“A entrada forçada em domicílio sem mandado judicial só é lícita, mesmo em período noturno, quando amparada em fundadas razões, devidamente justificadas a posteriori, que indiquem que dentro da casa ocorre situação de flagrante delito, sob pena de responsabilidade disciplinar, civil e penal do agente ou da autoridade, e de nulidade dos atos praticados”.
Com base no Tema 280 de repercussão geral do Supremo Tribunal Federal, a 1ª Turma Especializada do Tribunal Regional Federal da 1ª Região (RJ e ES), por maioria, concedeu Habeas Corpus para anular a apreensão de 695 quilos de cocaína feita por policiais federais em galpão em Itaguaí (RJ), além de ordenar o desentranhamento dessas provas do processo.
Com isso, caberá à primeira instância avaliar se há justa causa para a continuidade da ação penal. Além disso, os desembargadores revogaram a prisão preventiva dos três réus.
Em setembro de 2021, policiais federais vigiavam um galpão em Itaguaí. Os agentes relataram que se dirigiram ao local devido a informação “não rastreável”, “de inteligência”. Eles viram dois carros entrando e saindo do galpão, mas nada fizeram.
Pouco depois, policiais civis chegaram ao local e ingressaram no galpão, visando a realizar uma inspeção. Com isso, os policiais federais os seguiram e encontraram 695 quilos de cocaína. Em seguida, prenderam em flagrante os três homens que estavam nos carros.
A defesa dos acusados impetrou Habeas Corpus. O advogado criminalista Antonio Pedro Melchior fez sustentação oral em uma das ações e o advogado Rodrigo Bello, na outra. Melchior citou parecer do ex-professor de Direito Processual Penal da Universidade Federal do Rio de Janeiro Geraldo Prado, hoje investigador integrado ao Instituto Ratio Legis, da Universidade Autónoma de Lisboa.
Prado apontou que o ingresso dos policiais no galpão foi clandestino, pois as portas foram arrombadas. Também disse que, devido às condições geográficas do local, era impossível saber o que havia dentro do galpão. Ou seja, não dava para ter “certeza visual do crime”. Sem fundadas razões de flagrante delito, nem mandado judicial, a invasão do domicílio é ilegal, argumentou Melchior.
Ingresso ilegal
A relatora do caso, desembargadora Simone Schreiber, apontou que o ingresso dos policiais no galpão foi ilegal, pois eles não demonstraram satisfatoriamente as razões que justificariam a ação sem mandado judicial.

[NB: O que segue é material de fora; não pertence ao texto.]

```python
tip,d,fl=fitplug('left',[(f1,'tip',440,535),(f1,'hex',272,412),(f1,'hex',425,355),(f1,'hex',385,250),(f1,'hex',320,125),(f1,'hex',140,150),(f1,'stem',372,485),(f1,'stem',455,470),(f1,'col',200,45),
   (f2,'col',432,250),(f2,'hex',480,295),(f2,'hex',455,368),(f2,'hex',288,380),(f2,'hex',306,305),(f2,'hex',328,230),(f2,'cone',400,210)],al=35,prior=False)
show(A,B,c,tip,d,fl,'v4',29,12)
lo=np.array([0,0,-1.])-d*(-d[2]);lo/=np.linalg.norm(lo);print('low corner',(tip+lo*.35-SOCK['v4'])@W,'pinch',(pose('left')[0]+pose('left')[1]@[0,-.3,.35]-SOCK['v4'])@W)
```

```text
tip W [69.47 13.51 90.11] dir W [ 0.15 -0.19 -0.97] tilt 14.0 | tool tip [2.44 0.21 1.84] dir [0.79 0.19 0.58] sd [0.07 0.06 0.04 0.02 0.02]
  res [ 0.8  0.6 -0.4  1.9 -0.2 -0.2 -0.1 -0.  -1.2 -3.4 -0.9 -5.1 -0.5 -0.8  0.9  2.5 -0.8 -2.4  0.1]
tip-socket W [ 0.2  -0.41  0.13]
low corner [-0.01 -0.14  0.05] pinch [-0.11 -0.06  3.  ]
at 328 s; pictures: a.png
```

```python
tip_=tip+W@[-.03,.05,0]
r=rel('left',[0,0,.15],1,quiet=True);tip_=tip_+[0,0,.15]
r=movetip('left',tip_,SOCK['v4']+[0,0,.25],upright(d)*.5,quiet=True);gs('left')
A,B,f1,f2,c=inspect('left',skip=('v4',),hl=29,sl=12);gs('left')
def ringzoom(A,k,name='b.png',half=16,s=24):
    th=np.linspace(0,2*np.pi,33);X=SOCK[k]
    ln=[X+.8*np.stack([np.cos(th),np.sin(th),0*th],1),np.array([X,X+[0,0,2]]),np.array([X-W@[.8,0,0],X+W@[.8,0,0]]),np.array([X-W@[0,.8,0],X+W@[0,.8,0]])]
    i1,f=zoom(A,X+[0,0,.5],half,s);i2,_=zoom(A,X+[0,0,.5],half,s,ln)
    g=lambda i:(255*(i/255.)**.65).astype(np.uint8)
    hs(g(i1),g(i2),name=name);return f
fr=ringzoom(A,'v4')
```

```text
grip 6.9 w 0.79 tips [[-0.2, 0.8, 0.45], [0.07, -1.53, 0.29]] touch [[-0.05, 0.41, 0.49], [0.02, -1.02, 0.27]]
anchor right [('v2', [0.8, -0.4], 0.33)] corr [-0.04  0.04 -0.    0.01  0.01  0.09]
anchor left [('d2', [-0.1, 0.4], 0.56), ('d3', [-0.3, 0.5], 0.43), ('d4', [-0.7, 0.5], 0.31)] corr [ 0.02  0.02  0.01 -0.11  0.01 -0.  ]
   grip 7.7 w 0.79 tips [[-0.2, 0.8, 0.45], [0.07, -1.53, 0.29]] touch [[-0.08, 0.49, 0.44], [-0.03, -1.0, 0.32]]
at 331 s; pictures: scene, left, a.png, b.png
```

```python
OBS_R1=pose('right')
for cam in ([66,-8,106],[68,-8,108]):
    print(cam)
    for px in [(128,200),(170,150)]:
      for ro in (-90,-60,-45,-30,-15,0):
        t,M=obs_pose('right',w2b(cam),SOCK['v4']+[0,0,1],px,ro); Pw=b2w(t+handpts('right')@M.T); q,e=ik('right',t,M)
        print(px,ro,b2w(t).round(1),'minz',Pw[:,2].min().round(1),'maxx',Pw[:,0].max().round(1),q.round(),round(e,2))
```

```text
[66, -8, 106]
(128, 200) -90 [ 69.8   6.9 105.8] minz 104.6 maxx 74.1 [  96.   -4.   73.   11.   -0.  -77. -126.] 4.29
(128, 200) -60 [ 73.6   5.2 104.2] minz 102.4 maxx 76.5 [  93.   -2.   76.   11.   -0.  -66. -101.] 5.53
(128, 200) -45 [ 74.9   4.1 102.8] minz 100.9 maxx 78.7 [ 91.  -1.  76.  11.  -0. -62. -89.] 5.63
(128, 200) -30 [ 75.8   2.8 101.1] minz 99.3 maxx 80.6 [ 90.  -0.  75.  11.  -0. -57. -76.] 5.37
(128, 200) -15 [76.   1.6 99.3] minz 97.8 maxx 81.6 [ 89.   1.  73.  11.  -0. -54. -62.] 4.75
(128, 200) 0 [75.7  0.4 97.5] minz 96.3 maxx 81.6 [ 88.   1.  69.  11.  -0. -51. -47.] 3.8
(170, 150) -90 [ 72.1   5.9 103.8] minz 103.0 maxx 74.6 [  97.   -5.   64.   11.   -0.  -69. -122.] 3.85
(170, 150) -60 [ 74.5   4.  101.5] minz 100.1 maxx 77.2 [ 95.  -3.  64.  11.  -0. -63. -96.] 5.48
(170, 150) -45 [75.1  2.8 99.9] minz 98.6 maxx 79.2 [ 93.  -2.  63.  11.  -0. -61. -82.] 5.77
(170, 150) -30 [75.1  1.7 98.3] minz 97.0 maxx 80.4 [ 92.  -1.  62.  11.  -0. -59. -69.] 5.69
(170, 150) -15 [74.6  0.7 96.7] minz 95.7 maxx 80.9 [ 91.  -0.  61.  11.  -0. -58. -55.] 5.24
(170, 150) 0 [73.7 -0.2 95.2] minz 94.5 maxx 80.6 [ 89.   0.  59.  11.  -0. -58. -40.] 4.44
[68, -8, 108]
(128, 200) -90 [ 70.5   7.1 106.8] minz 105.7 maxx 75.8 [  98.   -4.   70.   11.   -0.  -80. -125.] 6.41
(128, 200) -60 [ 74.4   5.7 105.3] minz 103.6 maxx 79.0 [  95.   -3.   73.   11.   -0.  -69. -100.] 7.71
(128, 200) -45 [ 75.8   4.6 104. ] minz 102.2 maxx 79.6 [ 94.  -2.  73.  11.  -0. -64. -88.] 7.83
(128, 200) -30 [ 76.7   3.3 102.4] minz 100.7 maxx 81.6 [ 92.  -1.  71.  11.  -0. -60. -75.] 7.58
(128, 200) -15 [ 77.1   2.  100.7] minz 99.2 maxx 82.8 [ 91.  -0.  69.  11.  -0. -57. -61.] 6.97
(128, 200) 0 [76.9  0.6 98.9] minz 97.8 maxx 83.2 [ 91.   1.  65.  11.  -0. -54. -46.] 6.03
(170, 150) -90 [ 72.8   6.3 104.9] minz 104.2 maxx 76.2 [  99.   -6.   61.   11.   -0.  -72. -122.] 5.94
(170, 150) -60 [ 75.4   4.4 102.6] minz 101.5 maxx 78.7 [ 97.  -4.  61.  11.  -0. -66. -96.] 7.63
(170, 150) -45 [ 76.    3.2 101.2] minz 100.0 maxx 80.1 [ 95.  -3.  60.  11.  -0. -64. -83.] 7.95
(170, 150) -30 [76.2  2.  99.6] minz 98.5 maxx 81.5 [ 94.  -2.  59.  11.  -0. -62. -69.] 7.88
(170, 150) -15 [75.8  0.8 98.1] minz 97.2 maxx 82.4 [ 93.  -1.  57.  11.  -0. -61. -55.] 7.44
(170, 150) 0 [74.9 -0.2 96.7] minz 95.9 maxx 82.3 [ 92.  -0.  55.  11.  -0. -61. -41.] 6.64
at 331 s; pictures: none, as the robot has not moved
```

Galpão se enquadra no conceito de domicílio estabelecido pelo artigo 150, III, parágrafo 4º, do Código Penal: “Compartimento não aberto ao público, onde alguém exerce profissão ou atividade”. Portanto, disse a magistrada, o galpão está protegido pelo artigo 5º, XI, da Constituição Federal, que tem a seguinte redação: “A casa é asilo inviolável do indivíduo, ninguém nela podendo penetrar sem consentimento do morador”.